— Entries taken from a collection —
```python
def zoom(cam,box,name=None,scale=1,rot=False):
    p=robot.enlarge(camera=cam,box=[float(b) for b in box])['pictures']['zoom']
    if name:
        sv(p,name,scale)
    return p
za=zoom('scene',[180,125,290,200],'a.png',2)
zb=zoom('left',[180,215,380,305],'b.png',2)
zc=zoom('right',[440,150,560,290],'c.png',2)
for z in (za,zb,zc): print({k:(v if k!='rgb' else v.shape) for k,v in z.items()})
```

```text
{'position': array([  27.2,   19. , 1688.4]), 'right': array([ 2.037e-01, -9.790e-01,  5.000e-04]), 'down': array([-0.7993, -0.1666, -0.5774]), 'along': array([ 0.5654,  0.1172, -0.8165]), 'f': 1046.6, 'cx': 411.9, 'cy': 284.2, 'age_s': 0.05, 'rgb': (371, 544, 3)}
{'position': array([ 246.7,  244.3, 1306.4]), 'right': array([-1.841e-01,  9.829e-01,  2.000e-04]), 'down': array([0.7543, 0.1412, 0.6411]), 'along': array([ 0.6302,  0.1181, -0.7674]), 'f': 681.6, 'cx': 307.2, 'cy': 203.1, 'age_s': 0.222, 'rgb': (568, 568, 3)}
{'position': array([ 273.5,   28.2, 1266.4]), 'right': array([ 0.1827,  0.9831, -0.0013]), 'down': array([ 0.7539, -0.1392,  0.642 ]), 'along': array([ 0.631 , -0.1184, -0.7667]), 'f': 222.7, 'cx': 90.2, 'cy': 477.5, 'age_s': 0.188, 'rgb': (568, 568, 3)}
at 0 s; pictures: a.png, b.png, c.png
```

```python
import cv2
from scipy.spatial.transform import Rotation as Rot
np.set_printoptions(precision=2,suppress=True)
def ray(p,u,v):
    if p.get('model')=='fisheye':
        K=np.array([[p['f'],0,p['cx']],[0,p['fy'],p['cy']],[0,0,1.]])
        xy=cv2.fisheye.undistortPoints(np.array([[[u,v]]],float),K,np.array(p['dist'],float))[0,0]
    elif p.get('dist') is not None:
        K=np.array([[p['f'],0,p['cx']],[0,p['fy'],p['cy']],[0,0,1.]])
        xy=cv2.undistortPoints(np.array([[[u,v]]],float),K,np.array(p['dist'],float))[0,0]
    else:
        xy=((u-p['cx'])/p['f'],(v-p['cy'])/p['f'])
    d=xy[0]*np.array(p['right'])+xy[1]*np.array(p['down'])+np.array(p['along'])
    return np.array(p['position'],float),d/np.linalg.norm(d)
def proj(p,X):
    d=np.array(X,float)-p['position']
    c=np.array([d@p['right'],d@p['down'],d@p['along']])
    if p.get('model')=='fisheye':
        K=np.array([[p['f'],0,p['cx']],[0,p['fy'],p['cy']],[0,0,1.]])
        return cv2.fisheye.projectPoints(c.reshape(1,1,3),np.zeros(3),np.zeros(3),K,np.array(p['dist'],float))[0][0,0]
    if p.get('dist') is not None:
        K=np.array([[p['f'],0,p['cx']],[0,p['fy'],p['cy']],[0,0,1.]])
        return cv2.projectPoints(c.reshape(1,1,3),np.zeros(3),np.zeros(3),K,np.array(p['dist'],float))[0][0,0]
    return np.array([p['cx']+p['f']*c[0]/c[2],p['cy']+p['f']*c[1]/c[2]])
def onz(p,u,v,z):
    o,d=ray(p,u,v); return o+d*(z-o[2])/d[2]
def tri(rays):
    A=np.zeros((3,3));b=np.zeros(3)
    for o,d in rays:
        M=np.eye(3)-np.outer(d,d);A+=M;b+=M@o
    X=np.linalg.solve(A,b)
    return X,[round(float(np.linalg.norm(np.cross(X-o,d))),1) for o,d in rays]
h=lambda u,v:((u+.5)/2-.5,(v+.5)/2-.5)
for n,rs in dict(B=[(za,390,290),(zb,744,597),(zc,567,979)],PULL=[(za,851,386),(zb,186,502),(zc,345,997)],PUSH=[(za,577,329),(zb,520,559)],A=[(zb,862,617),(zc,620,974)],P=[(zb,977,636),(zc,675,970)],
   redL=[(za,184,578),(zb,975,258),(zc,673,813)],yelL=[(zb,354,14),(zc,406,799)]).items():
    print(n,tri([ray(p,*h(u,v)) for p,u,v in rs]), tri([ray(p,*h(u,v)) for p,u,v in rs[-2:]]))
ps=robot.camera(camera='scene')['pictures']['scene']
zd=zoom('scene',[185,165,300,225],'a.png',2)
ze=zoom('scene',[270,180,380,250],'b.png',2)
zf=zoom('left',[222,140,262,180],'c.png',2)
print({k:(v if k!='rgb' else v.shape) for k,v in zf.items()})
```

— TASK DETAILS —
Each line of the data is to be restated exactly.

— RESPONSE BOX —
```python
def zoom(cam,box,name=None,scale=1,rot=False):
    p=robot.enlarge(camera=cam,box=[float(b) for b in box])['pictures']['zoom']
    if name:
        sv(p,name,scale)
    return p
za=zoom('scene',[180,125,290,200],'a.png',2)
zb=zoom('left',[180,215,380,305],'b.png',2)
zc=zoom('right',[440,150,560,290],'c.png',2)
for z in (za,zb,zc): print({k:(v if k!='rgb' else v.shape) for k,v in z.items()})
```

```text
{'position': array([  27.2,   19. , 1688.4]), 'right': array([ 2.037e-01, -9.790e-01,  5.000e-04]), 'down': array([-0.7993, -0.1666, -0.5774]), 'along': array([ 0.5654,  0.1172, -0.8165]), 'f': 1046.6, 'cx': 411.9, 'cy': 284.2, 'age_s': 0.05, 'rgb': (371, 544, 3)}
{'position': array([ 246.7,  244.3, 1306.4]), 'right': array([-1.841e-01,  9.829e-01,  2.000e-04]), 'down': array([0.7543, 0.1412, 0.6411]), 'along': array([ 0.6302,  0.1181, -0.7674]), 'f': 681.6, 'cx': 307.2, 'cy': 203.1, 'age_s': 0.222, 'rgb': (568, 568, 3)}
{'position': array([ 273.5,   28.2, 1266.4]), 'right': array([ 0.1827,  0.9831, -0.0013]), 'down': array([ 0.7539, -0.1392,  0.642 ]), 'along': array([ 0.631 , -0.1184, -0.7667]), 'f': 222.7, 'cx': 90.2, 'cy': 477.5, 'age_s': 0.188, 'rgb': (568, 568, 3)}
at 0 s; pictures: a.png, b.png, c.png
```

```python
import cv2
from scipy.spatial.transform import Rotation as Rot
np.set_printoptions(precision=2,suppress=True)
def ray(p,u,v):
    if p.get('model')=='fisheye':
        K=np.array([[p['f'],0,p['cx']],[0,p['fy'],p['cy']],[0,0,1.]])
        xy=cv2.fisheye.undistortPoints(np.array([[[u,v]]],float),K,np.array(p['dist'],float))[0,0]
    elif p.get('dist') is not None:
        K=np.array([[p['f'],0,p['cx']],[0,p['fy'],p['cy']],[0,0,1.]])
        xy=cv2.undistortPoints(np.array([[[u,v]]],float),K,np.array(p['dist'],float))[0,0]
    else:
        xy=((u-p['cx'])/p['f'],(v-p['cy'])/p['f'])
    d=xy[0]*np.array(p['right'])+xy[1]*np.array(p['down'])+np.array(p['along'])
    return np.array(p['position'],float),d/np.linalg.norm(d)
def proj(p,X):
    d=np.array(X,float)-p['position']
    c=np.array([d@p['right'],d@p['down'],d@p['along']])
    if p.get('model')=='fisheye':
        K=np.array([[p['f'],0,p['cx']],[0,p['fy'],p['cy']],[0,0,1.]])
        return cv2.fisheye.projectPoints(c.reshape(1,1,3),np.zeros(3),np.zeros(3),K,np.array(p['dist'],float))[0][0,0]
    if p.get('dist') is not None:
        K=np.array([[p['f'],0,p['cx']],[0,p['fy'],p['cy']],[0,0,1.]])
        return cv2.projectPoints(c.reshape(1,1,3),np.zeros(3),np.zeros(3),K,np.array(p['dist'],float))[0][0,0]
    return np.array([p['cx']+p['f']*c[0]/c[2],p['cy']+p['f']*c[1]/c[2]])
def onz(p,u,v,z):
    o,d=ray(p,u,v); return o+d*(z-o[2])/d[2]
def tri(rays):
    A=np.zeros((3,3));b=np.zeros(3)
    for o,d in rays:
        M=np.eye(3)-np.outer(d,d);A+=M;b+=M@o
    X=np.linalg.solve(A,b)
    return X,[round(float(np.linalg.norm(np.cross(X-o,d))),1) for o,d in rays]
h=lambda u,v:((u+.5)/2-.5,(v+.5)/2-.5)
for n,rs in dict(B=[(za,390,290),(zb,744,597),(zc,567,979)],PULL=[(za,851,386),(zb,186,502),(zc,345,997)],PUSH=[(za,577,329),(zb,520,559)],A=[(zb,862,617),(zc,620,974)],P=[(zb,977,636),(zc,675,970)],
   redL=[(za,184,578),(zb,975,258),(zc,673,813)],yelL=[(zb,354,14),(zc,406,799)]).items():
    print(n,tri([ray(p,*h(u,v)) for p,u,v in rs]), tri([ray(p,*h(u,v)) for p,u,v in rs[-2:]]))
ps=robot.camera(camera='scene')['pictures']['scene']
zd=zoom('scene',[185,165,300,225],'a.png',2)
ze=zoom('scene',[270,180,380,250],'b.png',2)
zf=zoom('left',[222,140,262,180],'c.png',2)
print({k:(v if k!='rgb' else v.shape) for k,v in zf.items()})
```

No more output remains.